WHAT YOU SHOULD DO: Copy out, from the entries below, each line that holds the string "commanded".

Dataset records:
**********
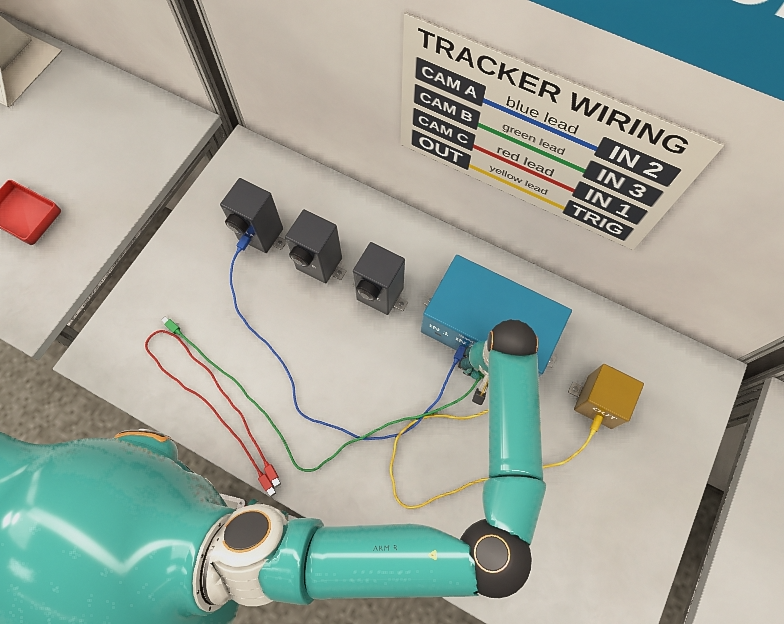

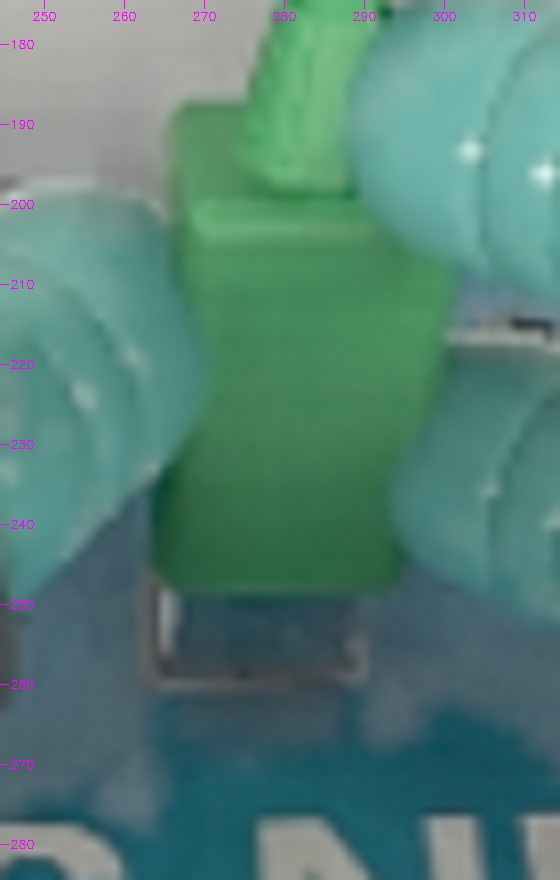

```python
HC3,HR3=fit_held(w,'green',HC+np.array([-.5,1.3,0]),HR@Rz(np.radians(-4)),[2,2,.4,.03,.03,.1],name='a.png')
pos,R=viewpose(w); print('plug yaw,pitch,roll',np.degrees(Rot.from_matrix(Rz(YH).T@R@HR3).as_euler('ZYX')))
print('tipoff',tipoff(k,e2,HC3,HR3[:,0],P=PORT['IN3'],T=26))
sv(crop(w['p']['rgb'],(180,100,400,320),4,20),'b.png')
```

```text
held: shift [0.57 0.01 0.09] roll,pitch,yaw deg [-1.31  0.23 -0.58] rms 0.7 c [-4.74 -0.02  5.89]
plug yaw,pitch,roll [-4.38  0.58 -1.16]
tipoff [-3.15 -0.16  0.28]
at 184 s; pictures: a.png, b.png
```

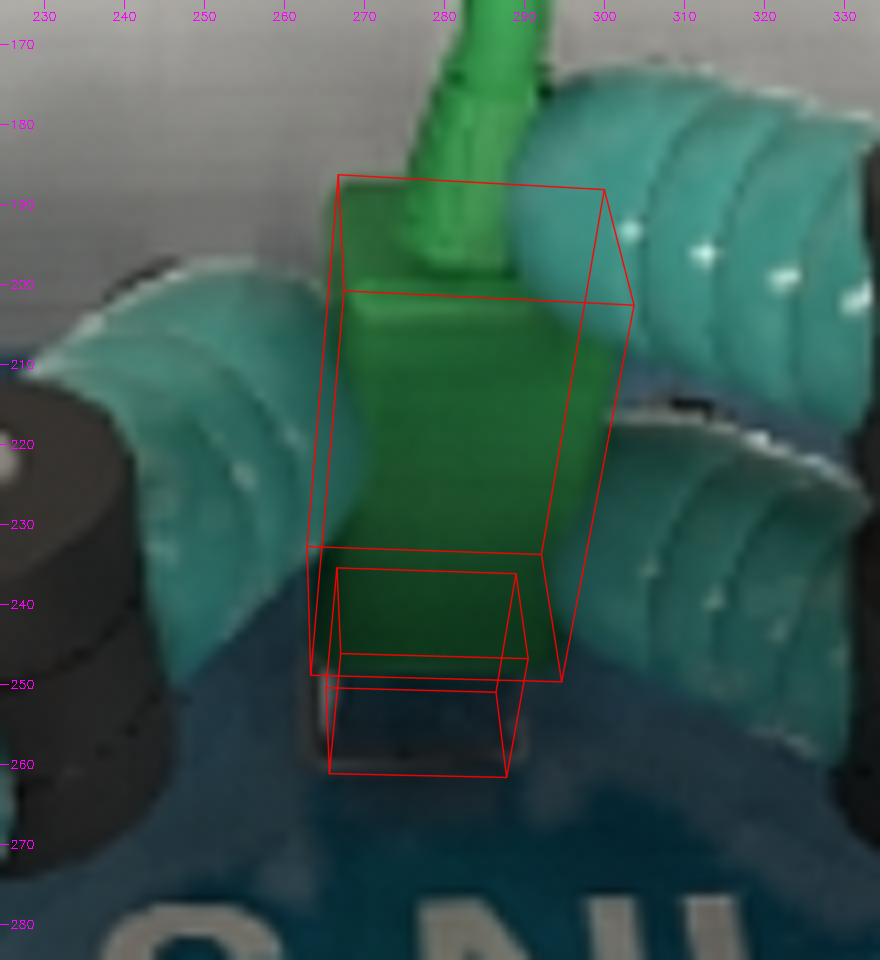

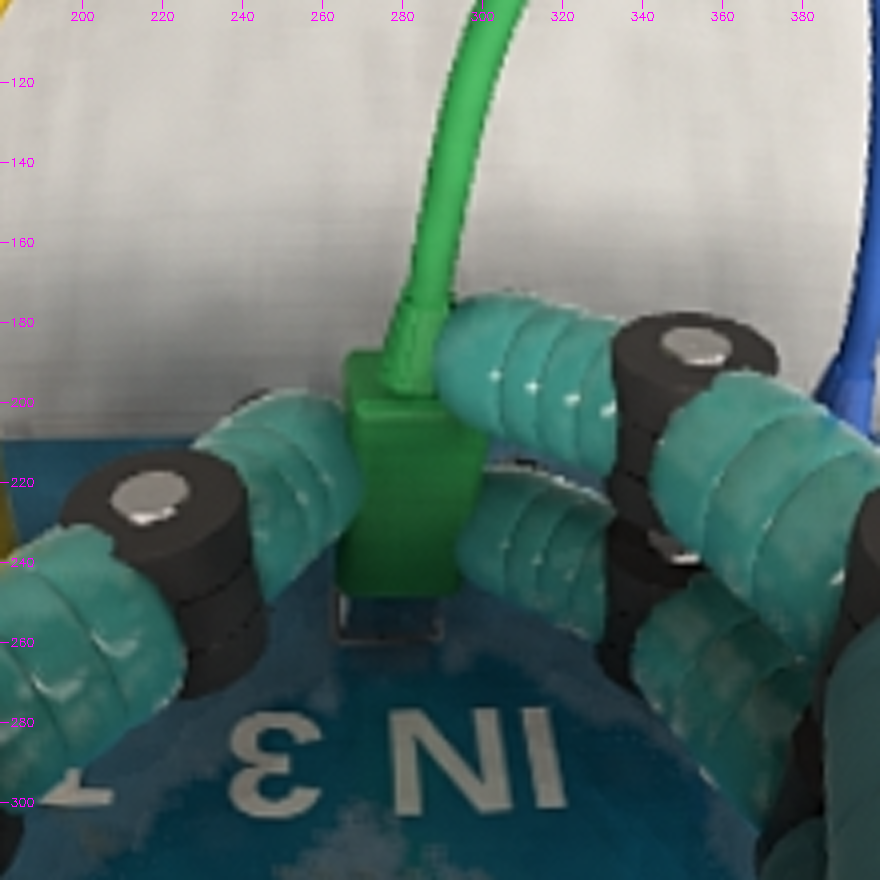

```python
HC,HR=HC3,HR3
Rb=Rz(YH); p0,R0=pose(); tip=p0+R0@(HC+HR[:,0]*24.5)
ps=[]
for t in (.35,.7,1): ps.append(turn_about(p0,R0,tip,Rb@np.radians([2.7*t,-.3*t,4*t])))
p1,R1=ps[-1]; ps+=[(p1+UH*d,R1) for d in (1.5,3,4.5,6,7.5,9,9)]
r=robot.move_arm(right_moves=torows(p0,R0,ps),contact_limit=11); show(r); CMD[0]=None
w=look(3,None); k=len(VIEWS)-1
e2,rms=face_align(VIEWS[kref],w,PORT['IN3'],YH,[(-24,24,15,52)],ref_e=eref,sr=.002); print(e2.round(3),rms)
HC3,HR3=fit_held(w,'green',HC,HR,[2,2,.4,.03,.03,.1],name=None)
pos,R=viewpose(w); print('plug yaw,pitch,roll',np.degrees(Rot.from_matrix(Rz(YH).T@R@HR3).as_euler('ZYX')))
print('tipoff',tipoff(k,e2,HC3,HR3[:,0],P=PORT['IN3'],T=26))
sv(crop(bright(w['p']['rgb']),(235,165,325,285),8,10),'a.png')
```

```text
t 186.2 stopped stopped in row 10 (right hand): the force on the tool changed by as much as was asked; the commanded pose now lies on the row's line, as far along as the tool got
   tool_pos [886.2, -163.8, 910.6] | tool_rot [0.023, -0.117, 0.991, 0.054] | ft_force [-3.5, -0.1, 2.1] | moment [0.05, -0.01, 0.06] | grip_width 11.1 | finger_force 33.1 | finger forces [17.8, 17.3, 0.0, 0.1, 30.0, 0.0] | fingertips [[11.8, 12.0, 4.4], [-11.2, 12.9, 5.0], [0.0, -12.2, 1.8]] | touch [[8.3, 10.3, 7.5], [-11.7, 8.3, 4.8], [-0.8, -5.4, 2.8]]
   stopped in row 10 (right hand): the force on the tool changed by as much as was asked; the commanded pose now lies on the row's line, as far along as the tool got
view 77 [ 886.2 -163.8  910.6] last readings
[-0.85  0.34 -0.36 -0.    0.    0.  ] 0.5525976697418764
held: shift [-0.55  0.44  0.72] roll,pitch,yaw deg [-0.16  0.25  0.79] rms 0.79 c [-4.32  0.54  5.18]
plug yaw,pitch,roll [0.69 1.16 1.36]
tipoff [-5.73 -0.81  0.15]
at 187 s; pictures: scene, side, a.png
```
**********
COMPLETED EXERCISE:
t 186.2 stopped stopped in row 10 (right hand): the force on the tool changed by as much as was asked; the commanded pose now lies on the row's line, as far along as the tool got
   stopped in row 10 (right hand): the force on the tool changed by as much as was asked; the commanded pose now lies on the row's line, as far along as the tool got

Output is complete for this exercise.